~2 min read

Scene transitions

The `scene.transition()` API — animated handoff between scenes with both scenes running during the overlap.

scene.start(key) swaps scenes hard — the outgoing scene’s shutdown fires before the incoming scene’s create. scene.transition({...}) gives you an overlap window where both scenes run together, perfect for crossfades, slide-ins, and “wipe one scene off the screen while the next slides on” effects.

The shape

this.scene.transition({
	target: 'Game',     // key of the scene to bring in
	duration: 600,      // ms — both scenes run for this long
	sleep: false,       // if true, this scene sleeps (resumable); else shutdown
	remove: false,      // if true, this scene is removed entirely
	moveAbove: true,    // render the target above this scene
	allowInput: false,  // disable input on this scene during transition
	onUpdate: (progress) => { /* called each frame, 0..1 */ },
});

Reads as: “start Game running alongside me; for the next 600ms call onUpdate with progress; when it ends, do X to me (sleep / shutdown / remove).”

The target scene’s init and create fire immediately. Its update runs every frame from frame zero of the transition. The outgoing scene keeps updating too (unless you stop it from the onUpdate).

Crossfade

The most common pattern. Tween the outgoing scene’s alpha down while the incoming scene’s alpha rises.

// In the outgoing scene:
this.scene.transition({
	target: 'Game',
	duration: 500,
	moveAbove: true,
	allowInput: false,
	onUpdate: (progress) => {
		this.cameras.main.setAlpha(1 - progress);
	},
});

// The incoming scene's create():
create() {
	this.cameras.main.setAlpha(0);
	this.scene.get('Title').events.once('transitionout', () => {
		// Outgoing scene is done — clean up if needed.
	});
	// The transition's progress is on `this.scene.systems.settings.transitionProgress`
	// during the overlap window; this scene's camera alpha can mirror it.
}

If both scenes mirror the progress, you get a true crossfade — the incoming scene rises from 0 alpha while the outgoing scene falls.

Slide-in

this.scene.transition({
	target: 'Pause',
	duration: 400,
	sleep: true,    // pause this scene; we'll resume after Pause closes
	moveAbove: true,
	onUpdate: (progress) => {
		// Slide the pause scene in from the right.
		const pause = this.scene.get('Pause');
		pause.cameras.main.scrollX = (1 - progress) * this.scale.width;
	},
});

sleep: true is the trick — when the pause scene closes (this.scene.stop() from inside it), Phaser wakes this scene rather than recreating it. Saves the whole “preserve state across scene swap” problem.

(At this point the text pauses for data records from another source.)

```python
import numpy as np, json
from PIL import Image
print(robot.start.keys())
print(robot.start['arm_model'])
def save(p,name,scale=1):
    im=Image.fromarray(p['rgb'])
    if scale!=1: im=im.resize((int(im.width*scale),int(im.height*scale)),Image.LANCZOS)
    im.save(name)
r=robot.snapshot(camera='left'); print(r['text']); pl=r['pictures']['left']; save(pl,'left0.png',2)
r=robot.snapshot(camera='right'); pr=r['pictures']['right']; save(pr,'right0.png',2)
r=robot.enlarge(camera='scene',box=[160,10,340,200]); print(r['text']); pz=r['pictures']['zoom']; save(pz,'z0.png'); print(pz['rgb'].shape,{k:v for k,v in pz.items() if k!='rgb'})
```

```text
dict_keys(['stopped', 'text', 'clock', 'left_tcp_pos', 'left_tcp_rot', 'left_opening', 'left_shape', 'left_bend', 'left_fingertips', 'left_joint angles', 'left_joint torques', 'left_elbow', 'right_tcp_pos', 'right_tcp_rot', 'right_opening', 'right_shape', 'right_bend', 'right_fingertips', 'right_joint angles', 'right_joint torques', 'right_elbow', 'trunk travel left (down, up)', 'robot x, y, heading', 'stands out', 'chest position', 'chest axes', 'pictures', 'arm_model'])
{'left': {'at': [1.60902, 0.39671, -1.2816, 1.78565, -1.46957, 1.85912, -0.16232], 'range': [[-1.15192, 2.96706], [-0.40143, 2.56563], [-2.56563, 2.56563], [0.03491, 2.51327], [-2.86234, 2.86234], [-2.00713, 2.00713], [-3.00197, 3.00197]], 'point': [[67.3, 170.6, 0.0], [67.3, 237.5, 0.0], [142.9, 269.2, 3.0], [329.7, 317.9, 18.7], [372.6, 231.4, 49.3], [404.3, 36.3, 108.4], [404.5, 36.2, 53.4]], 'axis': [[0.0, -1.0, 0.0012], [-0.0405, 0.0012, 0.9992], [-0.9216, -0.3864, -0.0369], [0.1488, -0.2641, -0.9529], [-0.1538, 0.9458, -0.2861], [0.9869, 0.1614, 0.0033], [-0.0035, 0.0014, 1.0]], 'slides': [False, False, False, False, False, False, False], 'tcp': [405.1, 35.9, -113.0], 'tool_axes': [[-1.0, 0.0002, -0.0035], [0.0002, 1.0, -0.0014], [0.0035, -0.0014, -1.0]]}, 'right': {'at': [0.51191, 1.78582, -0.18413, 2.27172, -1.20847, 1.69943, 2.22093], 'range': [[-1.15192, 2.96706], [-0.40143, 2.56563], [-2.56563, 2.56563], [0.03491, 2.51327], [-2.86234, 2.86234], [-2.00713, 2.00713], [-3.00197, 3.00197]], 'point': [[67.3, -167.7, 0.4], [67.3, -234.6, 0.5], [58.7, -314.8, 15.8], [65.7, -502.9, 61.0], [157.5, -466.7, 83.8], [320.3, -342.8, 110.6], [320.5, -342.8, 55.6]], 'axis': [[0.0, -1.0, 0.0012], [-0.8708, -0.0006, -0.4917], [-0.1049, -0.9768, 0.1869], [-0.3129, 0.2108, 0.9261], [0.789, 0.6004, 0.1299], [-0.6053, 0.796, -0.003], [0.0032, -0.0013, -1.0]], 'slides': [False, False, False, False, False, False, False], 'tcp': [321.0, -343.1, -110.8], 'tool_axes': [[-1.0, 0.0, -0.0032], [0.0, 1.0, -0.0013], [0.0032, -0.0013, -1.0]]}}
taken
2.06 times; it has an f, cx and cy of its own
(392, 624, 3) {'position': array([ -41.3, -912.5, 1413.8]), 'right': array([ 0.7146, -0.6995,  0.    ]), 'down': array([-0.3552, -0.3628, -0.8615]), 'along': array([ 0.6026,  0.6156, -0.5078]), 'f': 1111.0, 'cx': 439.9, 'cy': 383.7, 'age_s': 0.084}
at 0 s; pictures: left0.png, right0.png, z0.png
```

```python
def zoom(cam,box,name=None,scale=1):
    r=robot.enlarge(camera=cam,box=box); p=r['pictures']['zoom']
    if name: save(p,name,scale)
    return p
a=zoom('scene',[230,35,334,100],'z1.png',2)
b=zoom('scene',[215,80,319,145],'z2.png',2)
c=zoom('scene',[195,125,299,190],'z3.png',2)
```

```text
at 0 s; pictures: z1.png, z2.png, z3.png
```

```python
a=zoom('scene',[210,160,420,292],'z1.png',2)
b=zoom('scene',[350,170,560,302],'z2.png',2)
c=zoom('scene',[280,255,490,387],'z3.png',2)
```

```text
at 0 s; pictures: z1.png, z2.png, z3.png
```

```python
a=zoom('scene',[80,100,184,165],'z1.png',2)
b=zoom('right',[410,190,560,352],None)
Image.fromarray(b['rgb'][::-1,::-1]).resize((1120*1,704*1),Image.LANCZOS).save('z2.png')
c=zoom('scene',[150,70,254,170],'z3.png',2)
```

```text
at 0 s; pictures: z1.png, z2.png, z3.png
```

Events fired during transition

EventWhereWhen
transitionoutoutgoing scene’s eventsWhen the transition starts.
transitioninittarget scene’s eventsAfter target’s init, before create.
transitionstarttarget scene’s eventsAfter target’s create.
transitioncompletetarget scene’s eventsWhen the transition window ends.
this.events.once('transitioncomplete', () => {
	this.cameras.main.setAlpha(1);   // ensure we're fully visible
});

When to use transition vs. start vs. launch

WantUse
Hard cut, replace current scenescene.start(key)
Run another scene alongside, indefinitely (HUD, ambient music)scene.launch(key)
Animate a swap with overlapscene.transition({...})
Animate a swap with no overlap (cut + animate in destination)scene.start + camera.fadeIn in the new scene

The fade-based “swap” demonstrated in examples/scene-transition is the non-overlapping version — fade out, swap, fade in. That’s simpler and good for most cases. Use scene.transition() when you need both scenes drawing simultaneously.

Common pitfalls

Forgetting allowInput: false. During the overlap, both scenes’ input handlers are live. A click on a button in the outgoing scene fires its handler — usually not what you want. Setting allowInput: false on the outgoing scene during transition prevents this.

Stale state on resume. If you use sleep: true, the scene’s create does not re-run on resume. Reset transient state in a 'wake' event handler instead:

this.events.on('wake', () => {
	this.timer = 0;
	this.player.setVelocity(0);
});

Cleanup on remove: true. Setting remove: true destroys the outgoing scene’s display list immediately. If you had a tween writing to that display list during the transition, it’ll error when the targets vanish. Use sleep or shutdown semantics for animated handoffs.